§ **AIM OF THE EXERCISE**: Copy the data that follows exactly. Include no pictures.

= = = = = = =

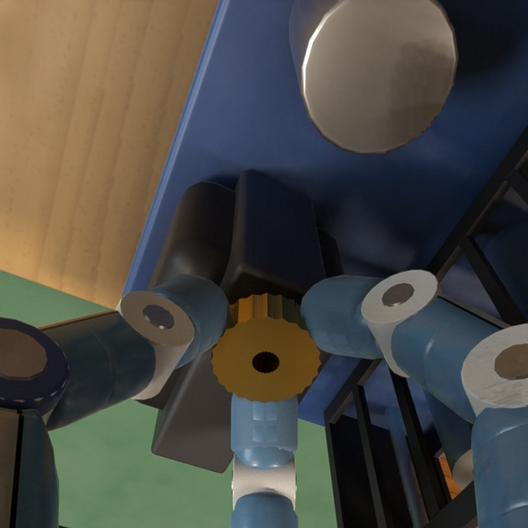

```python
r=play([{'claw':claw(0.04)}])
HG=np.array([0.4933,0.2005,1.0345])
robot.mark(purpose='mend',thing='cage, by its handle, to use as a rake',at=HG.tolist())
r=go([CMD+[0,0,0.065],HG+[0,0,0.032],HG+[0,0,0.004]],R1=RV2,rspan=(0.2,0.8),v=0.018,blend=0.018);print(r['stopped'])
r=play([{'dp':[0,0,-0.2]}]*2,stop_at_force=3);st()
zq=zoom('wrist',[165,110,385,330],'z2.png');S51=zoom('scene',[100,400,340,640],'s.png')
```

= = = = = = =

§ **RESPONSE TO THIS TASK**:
```python
r=play([{'claw':claw(0.04)}])
HG=np.array([0.4933,0.2005,1.0345])
robot.mark(purpose='mend',thing='cage, by its handle, to use as a rake',at=HG.tolist())
r=go([CMD+[0,0,0.065],HG+[0,0,0.032],HG+[0,0,0.004]],R1=RV2,rspan=(0.2,0.8),v=0.018,blend=0.018);print(r['stopped'])
r=play([{'dp':[0,0,-0.2]}]*2,stop_at_force=3);st()
zq=zoom('wrist',[165,110,385,330],'z2.png');S51=zoom('scene',[100,400,340,640],'s.png')
```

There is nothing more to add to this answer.